Zakażenie COVID-19 wykryto w sobotę u jednego z najbliższych współpracowników wiceprezydenta Mike’a Pence’a - szefa personelu Marca Short. Pozytywny wynik testu uzyskał też jego doradca Marty Obst oraz co najmniej trzech innych pracowników biura wiceprezydenta. Rzecznik polityka Devin O'Malley poinformował, że polityk i jego żona Karen poddali się w sobotę testom na koronawirusa, a ich wynik był negatywny. Jak się jednak okazuje, o kwarantannie na ostatniej prostej kampanii, nie będzie mowy.
- Choć wiceprezydent Pence jest uznawany za bliski kontakt pana Shorta, po konsultacji z Jednostką Medyczną Białego Domu wiceprezydent utrzyma swój harmonogram, w zgodzie ze wskazówkami Centrów Kontroli Chorób dla kluczowych pracowników – przekazał O'Malley. Wiceprezydent nie zrezygnuje zatem z planowanych podróży i spotkań z wyborcami. Po sobotnim wiecu na Florydzie, w niedzielę po południu miał udać się do Kinston w Karolinie Północnej.
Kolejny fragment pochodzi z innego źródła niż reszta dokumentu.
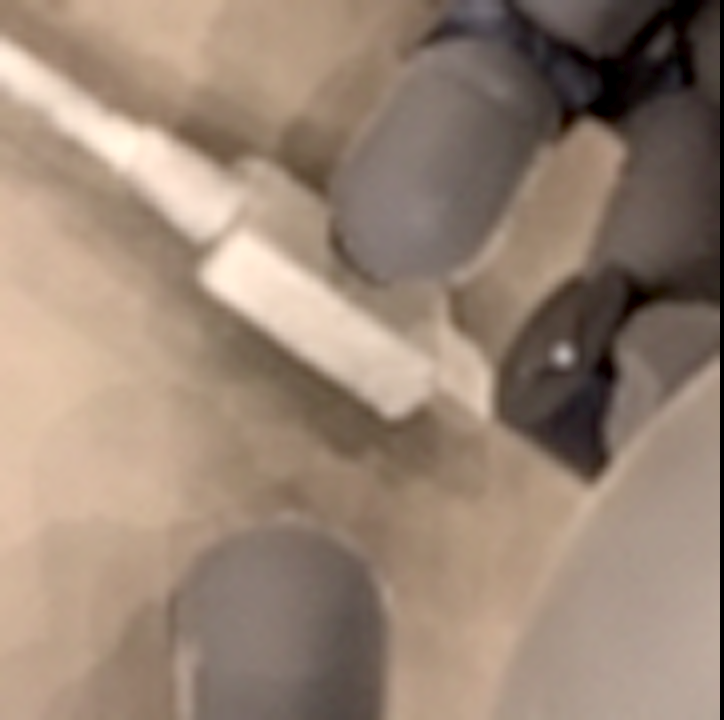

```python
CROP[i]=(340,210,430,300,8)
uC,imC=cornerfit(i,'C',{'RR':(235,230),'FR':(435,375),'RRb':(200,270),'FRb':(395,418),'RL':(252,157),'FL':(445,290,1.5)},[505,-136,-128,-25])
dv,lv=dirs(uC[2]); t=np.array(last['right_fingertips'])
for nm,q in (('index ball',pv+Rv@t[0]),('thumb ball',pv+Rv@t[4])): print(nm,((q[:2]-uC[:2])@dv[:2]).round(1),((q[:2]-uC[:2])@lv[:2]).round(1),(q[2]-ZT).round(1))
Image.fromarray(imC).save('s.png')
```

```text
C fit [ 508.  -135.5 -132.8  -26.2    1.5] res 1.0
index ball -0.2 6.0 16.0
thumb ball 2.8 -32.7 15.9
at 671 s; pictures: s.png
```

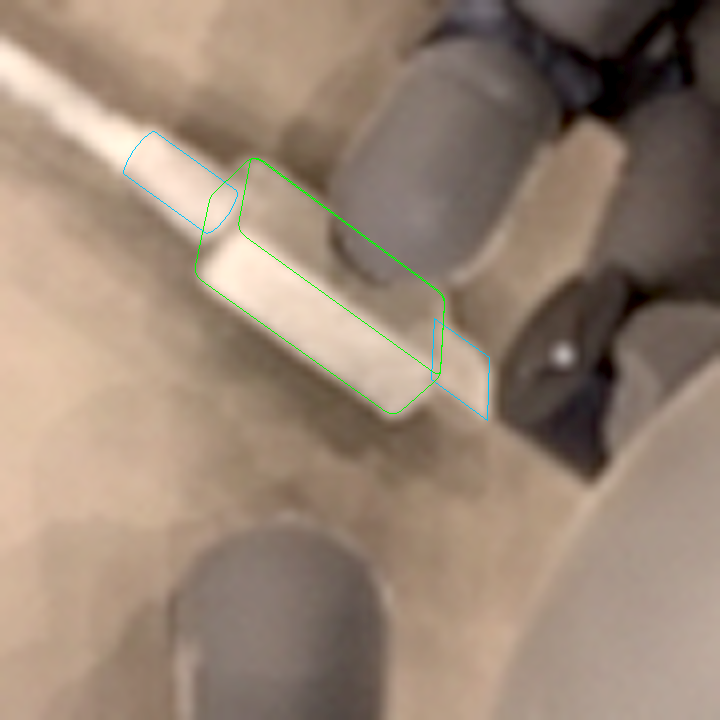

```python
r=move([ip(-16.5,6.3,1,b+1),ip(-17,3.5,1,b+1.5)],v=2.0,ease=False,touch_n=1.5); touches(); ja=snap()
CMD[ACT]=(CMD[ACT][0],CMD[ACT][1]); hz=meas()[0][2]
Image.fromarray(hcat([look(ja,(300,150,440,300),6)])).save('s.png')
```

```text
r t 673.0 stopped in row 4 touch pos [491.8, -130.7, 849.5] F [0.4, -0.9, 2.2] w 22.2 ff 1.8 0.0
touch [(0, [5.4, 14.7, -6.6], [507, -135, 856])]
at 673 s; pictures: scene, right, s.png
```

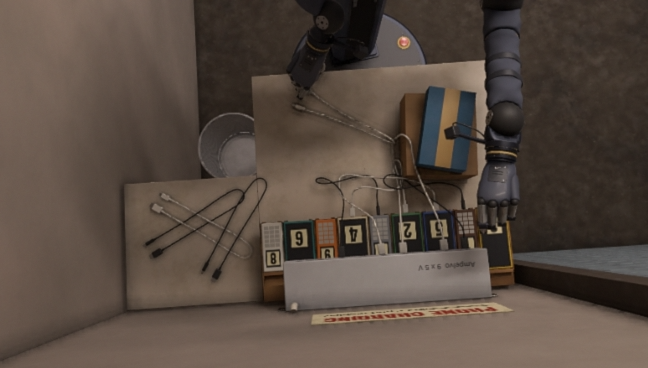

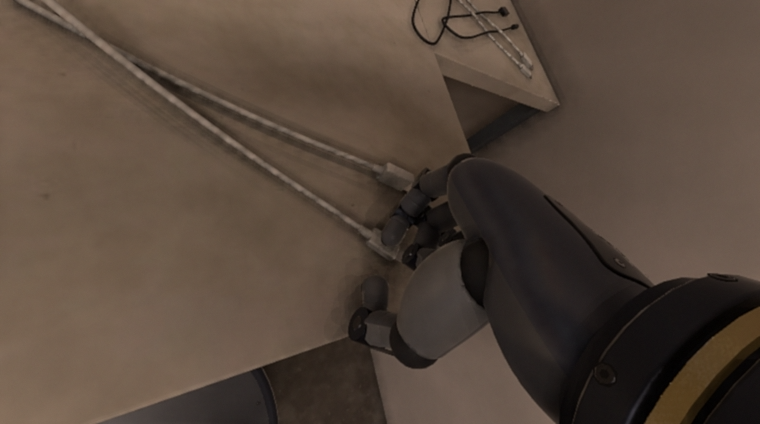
Na poniedziałek zaplanowana jest jego wizyta w Minnesocie, a we wtorek Mike Pence ponownie pojawić ma się w Karolinie Północnej.
Decyzja o niepodjęciu kwarantanny oburzyła wielu specjalistów. - To obelga dla wszystkich pracujących w ochronie zdrowia i odpowiedzialnych za zdrowie publiczne – komentuje Saskia Popescu, ekspert ds. zakażeń na George Mason University w Wirginii.
W Białym Domu stwierdzono dotąd ponad 35 zachorowań na COVID-19. Na przełomie września i października zakażenie wykryto m.in. u prezydenta Donalda Trumpa i jego żony Melani (50 l.). Chory, choć bezobjawowo był także ich syn Barron (14 l.).